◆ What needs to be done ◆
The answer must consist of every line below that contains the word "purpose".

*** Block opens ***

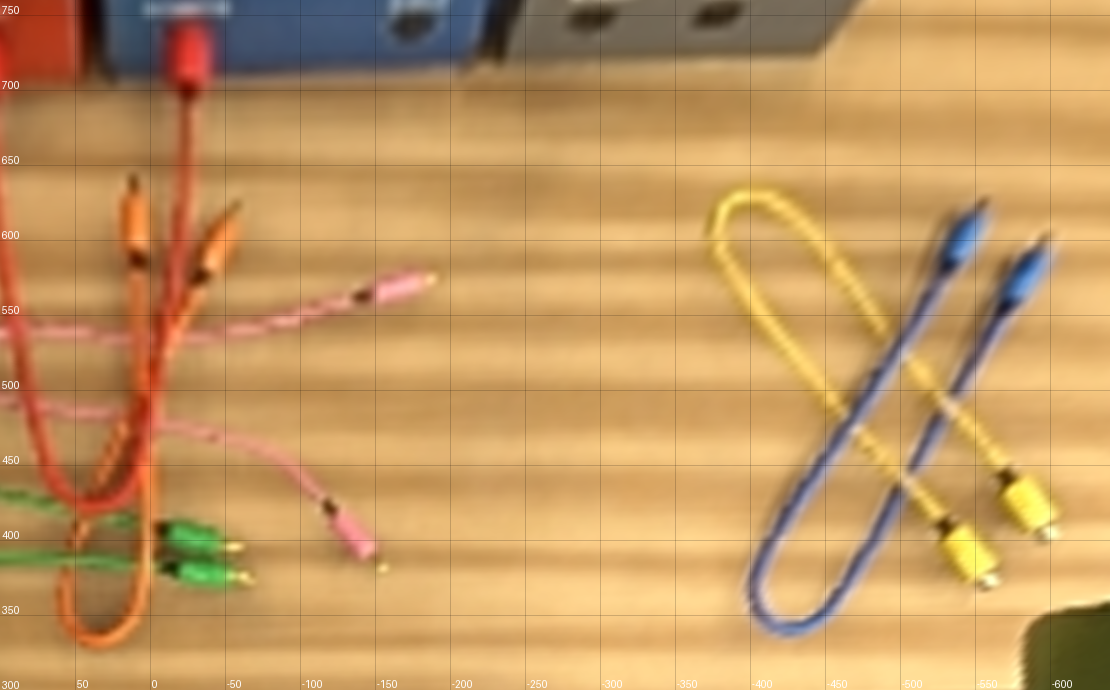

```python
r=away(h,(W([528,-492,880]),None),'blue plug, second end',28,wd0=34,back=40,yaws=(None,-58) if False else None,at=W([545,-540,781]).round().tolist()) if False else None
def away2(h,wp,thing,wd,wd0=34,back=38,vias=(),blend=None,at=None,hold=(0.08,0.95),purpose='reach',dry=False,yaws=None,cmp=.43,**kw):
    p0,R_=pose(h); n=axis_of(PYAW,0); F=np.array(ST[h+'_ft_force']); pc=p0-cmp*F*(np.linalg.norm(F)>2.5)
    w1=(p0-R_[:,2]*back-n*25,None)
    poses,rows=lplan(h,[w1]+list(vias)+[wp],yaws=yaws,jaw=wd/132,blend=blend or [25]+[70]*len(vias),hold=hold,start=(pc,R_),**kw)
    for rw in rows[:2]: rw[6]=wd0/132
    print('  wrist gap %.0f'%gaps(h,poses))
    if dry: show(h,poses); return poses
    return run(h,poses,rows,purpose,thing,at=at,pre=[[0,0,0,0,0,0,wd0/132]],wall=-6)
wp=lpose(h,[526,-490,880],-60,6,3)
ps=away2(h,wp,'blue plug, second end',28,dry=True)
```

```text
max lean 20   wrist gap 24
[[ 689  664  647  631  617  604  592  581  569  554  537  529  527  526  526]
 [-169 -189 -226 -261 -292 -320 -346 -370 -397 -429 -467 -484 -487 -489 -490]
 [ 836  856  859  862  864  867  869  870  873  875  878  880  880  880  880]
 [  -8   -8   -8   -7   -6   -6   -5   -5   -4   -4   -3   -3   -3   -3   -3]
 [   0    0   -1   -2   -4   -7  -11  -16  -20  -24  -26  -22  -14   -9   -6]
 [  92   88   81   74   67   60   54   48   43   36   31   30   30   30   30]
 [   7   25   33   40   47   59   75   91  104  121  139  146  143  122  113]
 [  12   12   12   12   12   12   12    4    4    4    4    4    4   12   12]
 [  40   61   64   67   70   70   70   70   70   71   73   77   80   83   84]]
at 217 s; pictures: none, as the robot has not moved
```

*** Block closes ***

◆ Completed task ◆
def away2(h,wp,thing,wd,wd0=34,back=38,vias=(),blend=None,at=None,hold=(0.08,0.95),purpose='reach',dry=False,yaws=None,cmp=.43,**kw):
    return run(h,poses,rows,purpose,thing,at=at,pre=[[0,0,0,0,0,0,wd0/132]],wall=-6)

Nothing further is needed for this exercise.